SEC News Supplement:
Opening Statement of Chairman Arthur Levitt
Open Meeting on Regulation Fair Disclosure
August 10, 2000
Good morning. The Commission meets today to consider the adoption of rules designed to promote the full and fair disclosure of financial information. High quality and timely information is the lifeblood of strong, vibrant markets. It is at the very core of investor confidence.
But when that information travels only to a privileged few, when that information is used to profit at the expense of the investing public, when that information comes by way of favored access rather than by acumen, insight, or diligence, we must ask, "Whose interest is really being served?" If investors see a stock’s price change dramatically -- but are given access to critical market-moving information only much later -- we risk nothing less than the public’s faith and confidence in America’s capital markets.
There’s a saying that only three things matter in real estate: location, location, location. Unfortunately, in some quarters, the same principle is taking root in investing, and the place to be is inside the information loop -- that small circle of Wall Street professionals with whom companies share significant nonpublic information before the rest of us. Like that neighborhood with gated entrances and tall fences, moving into the information loop is not always an option for many of America’s small investors.

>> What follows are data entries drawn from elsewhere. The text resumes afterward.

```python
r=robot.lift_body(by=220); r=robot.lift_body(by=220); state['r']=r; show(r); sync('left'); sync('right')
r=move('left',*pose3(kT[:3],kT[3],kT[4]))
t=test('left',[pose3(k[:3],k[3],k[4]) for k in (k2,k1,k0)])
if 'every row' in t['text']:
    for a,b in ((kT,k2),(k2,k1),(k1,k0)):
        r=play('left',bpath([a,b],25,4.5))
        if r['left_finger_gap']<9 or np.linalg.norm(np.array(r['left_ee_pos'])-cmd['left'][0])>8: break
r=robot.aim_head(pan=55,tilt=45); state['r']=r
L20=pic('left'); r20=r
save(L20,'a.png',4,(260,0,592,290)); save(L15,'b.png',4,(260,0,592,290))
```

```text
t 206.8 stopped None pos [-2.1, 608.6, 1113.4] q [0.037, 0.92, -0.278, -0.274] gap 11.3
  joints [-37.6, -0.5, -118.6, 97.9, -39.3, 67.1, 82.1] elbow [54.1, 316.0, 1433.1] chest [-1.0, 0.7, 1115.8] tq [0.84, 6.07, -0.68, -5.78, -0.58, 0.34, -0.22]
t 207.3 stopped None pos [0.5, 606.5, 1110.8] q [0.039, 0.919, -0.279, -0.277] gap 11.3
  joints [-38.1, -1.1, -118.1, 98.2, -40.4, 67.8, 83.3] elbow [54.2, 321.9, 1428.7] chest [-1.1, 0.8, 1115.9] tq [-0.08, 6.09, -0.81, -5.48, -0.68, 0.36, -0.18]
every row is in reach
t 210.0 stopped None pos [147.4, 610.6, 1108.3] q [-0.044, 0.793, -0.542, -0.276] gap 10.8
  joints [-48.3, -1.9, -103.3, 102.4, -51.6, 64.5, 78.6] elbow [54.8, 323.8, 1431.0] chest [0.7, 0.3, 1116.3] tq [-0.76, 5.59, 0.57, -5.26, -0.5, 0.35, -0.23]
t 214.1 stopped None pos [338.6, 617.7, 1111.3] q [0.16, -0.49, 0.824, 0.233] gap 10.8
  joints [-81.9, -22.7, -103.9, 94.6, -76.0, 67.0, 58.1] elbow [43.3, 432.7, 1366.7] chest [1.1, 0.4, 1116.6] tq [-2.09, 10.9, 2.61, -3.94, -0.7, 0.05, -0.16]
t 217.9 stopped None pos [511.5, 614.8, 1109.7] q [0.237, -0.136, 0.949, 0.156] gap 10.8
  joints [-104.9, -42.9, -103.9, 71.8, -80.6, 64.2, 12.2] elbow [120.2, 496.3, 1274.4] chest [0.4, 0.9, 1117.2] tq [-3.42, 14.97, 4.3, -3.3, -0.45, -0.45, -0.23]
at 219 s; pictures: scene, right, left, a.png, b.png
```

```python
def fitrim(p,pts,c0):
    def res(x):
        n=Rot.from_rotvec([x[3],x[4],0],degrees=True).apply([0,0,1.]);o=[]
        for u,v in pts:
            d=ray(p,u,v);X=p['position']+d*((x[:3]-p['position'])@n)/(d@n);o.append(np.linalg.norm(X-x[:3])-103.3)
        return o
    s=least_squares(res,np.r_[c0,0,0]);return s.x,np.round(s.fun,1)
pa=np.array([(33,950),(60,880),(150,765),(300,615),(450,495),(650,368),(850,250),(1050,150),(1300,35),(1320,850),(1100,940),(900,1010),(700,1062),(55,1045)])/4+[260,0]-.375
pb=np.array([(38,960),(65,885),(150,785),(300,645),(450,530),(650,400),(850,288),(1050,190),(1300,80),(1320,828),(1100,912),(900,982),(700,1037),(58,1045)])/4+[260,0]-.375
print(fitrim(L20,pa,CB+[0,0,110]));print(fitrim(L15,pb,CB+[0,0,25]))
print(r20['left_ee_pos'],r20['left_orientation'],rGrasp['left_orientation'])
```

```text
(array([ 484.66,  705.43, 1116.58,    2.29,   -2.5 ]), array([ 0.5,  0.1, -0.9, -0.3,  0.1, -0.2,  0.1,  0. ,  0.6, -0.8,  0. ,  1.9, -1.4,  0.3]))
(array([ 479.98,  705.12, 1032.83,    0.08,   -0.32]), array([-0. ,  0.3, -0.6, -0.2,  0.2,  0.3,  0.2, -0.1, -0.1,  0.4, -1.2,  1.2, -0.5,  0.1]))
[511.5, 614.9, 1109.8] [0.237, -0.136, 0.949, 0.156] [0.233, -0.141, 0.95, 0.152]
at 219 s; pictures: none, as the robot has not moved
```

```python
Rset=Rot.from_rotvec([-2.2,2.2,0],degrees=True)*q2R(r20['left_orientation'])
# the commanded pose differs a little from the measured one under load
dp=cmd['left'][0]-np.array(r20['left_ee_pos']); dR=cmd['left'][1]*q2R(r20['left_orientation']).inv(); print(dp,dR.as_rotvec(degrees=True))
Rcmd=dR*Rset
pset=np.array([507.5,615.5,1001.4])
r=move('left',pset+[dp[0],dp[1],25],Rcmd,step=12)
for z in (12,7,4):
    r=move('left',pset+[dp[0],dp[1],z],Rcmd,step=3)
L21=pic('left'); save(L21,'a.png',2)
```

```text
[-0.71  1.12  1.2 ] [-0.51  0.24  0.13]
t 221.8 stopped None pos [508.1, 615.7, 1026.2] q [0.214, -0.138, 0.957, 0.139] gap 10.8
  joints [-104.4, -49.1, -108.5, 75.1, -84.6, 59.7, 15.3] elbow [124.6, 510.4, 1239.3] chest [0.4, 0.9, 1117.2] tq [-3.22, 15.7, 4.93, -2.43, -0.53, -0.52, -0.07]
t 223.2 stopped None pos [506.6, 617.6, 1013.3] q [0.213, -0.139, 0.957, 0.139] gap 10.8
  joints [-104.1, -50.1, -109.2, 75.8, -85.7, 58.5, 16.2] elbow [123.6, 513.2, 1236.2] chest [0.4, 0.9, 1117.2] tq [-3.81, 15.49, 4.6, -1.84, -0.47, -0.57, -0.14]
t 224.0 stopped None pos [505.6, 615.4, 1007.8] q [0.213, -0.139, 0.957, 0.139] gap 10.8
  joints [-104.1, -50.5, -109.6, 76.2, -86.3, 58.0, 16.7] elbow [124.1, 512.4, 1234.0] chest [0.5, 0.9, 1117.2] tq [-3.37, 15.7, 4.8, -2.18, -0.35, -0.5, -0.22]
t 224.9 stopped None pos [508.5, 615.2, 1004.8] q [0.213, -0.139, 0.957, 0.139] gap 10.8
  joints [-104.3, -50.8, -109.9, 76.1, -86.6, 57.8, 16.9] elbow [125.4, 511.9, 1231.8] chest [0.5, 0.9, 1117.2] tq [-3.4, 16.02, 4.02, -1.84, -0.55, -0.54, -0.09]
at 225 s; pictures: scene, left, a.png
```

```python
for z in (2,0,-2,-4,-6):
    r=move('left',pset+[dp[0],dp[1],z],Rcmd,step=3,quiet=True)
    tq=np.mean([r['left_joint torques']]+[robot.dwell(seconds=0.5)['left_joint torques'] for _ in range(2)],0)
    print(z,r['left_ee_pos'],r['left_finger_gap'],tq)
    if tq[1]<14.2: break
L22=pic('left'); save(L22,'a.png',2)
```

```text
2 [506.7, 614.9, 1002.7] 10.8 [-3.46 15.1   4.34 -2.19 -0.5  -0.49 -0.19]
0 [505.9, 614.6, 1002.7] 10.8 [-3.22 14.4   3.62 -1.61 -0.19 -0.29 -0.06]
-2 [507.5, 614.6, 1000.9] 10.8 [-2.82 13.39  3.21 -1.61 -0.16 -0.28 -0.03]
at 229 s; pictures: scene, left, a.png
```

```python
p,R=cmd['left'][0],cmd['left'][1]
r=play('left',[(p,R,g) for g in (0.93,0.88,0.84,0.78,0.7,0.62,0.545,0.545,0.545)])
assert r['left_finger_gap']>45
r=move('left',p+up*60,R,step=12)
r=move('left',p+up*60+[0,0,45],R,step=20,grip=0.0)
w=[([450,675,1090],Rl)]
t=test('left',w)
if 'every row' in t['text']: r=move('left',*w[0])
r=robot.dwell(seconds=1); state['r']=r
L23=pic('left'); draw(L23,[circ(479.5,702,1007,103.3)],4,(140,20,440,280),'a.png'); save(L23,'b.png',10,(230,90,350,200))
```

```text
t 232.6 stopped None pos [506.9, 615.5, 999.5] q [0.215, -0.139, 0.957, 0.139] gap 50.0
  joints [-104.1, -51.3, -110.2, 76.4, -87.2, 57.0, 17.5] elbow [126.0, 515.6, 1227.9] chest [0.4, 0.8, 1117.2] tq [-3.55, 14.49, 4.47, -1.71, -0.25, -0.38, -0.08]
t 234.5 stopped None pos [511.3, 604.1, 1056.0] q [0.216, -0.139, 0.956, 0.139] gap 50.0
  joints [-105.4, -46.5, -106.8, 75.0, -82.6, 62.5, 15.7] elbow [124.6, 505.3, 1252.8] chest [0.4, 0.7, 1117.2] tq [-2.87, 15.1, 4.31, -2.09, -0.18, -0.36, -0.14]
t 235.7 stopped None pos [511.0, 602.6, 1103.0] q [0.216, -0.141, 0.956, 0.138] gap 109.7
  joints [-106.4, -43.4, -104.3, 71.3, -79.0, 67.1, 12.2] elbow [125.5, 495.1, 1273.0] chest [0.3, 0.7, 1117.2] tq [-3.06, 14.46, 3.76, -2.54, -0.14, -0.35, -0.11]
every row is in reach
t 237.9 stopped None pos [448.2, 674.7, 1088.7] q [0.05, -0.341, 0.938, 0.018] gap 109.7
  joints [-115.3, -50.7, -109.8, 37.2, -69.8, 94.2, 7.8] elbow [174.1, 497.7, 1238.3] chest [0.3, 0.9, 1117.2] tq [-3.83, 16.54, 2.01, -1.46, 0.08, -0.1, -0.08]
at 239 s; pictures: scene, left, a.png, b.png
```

Today, as Wall Street analysts play an increasingly visible role in recommending stocks, some in corporate management treat material information as a commodity -- a way to gain and maintain favor with particular analysts. What’s more, as analysts become more and more dependent on the "inside word," the pressure to report favorably on a company has grown even greater, as analysts seek to protect and guarantee future access to selectively disclosed information.
Simply put, these practices defy the principles of integrity and fairness. In this country, we pride ourselves on having the purest form of meritocracy in the world. We teach our children that a person gets ahead through hard work and diligence. We ground ourselves in a trust that, through equal opportunity, everyone has a chance to succeed. America’s marketplace should be no exception. Instead, it should serve as a beacon. No one should be excluded.
The adoption of today’s rules -- appropriately named Regulation FD, for Fair Disclosure -- would mean that when companies disclose material, nonpublic information, they must disseminate this information broadly. If, for instance, corporate officers wish to inform Wall Street analysts that the company may not make its upcoming quarterly earnings estimate, this same information must be simultaneously disclosed to the public, through a press release or other comparable avenue. Regulation FD would bring all investors, regardless of the size of their holdings, into the information loop -- where they belong. To all of America’s investors, it’s well past time to say, "Welcome to the neighborhood."
While investor interests have conditioned every decision made by this Commission since 1993, our rulemaking must be characterized by balance and fairness. The comment period is intended to evaluate divergent views and respond with modifications that bring the process as close to consensus as possible.
Nearly every rule elicits warnings about unintended consequences. Our markets, however, are so dynamic that the consequences of no action are often more serious than the process of adapting to change. Clearly it is the responsibility of this and successor Commissions to continually evaluate the impact of laws and regulations on our markets and seek ways to adjust in an increasingly competitive global environment. This is no one-shot process but, rather, an ongoing effort to adapt to change by fine-tuning the important guideposts that will insure the primacy of U.S. markets and protection of U.S. investors.
Now, various investment professionals have argued that Regulation FD might "chill" the flow of information as some companies, fearful of legal liability, respond by providing less disclosure altogether. Many of the concerns raised in the comment letters were thoughtful and valid. I firmly believe, however, that the rules before us today address these concerns.
To provide even greater protection against the possibility of inappropriate liability, and to guard against any chilling effect, we have modified and narrowed the scope of Regulation FD in several respects. I want to thank my fellow Commissioners for their insight and efforts towards ensuring that these rules would be both practical and effective. But today’s rules would not be nearly as elegantly crafted if not for the tireless work and discerning eye of Dean Hunt. The rules, for example, now apply only to communications with securities professionals and holders of the issuer’s securities when it is reasonably foreseeable that the security holder will trade on the information. We have also honed the rules to cover only communications by senior issuer officials and those persons who normally communicate with securities industry professionals or security holders. These changes together make crystal clear that Regulation FD will not cover communications with the media, or ordinary-course business communications with an issuer’s customers or suppliers. Dean Hunt was also instrumental in our decision to exclude communications made in connection with most public offerings. And there is now an express provision stating that failure to make a disclosure required solely by Regulation FD will not result in a violation of Rule 10b-5.
Finally, today we will also consider two amendments that will clarify and enhance existing prohibitions against insider trading. The first addresses the important but unsettled question of whether insider trading liability arises when a person trades while "aware" of material nonpublic information. The second amendment addresses what types of family or other non-business relationships can give rise to liability under the misappropriation theory of insider trading.
I thank our Office of the General Counsel, Division of Enforcement, and Division of Corporate Finance for their incredible dedication, countless hours, and a truly collective effort, which has made today’s rules possible.
At this time, I’d like to turn it over to David Becker, our General Counsel, to talk about today’s proposed rules in greater detail.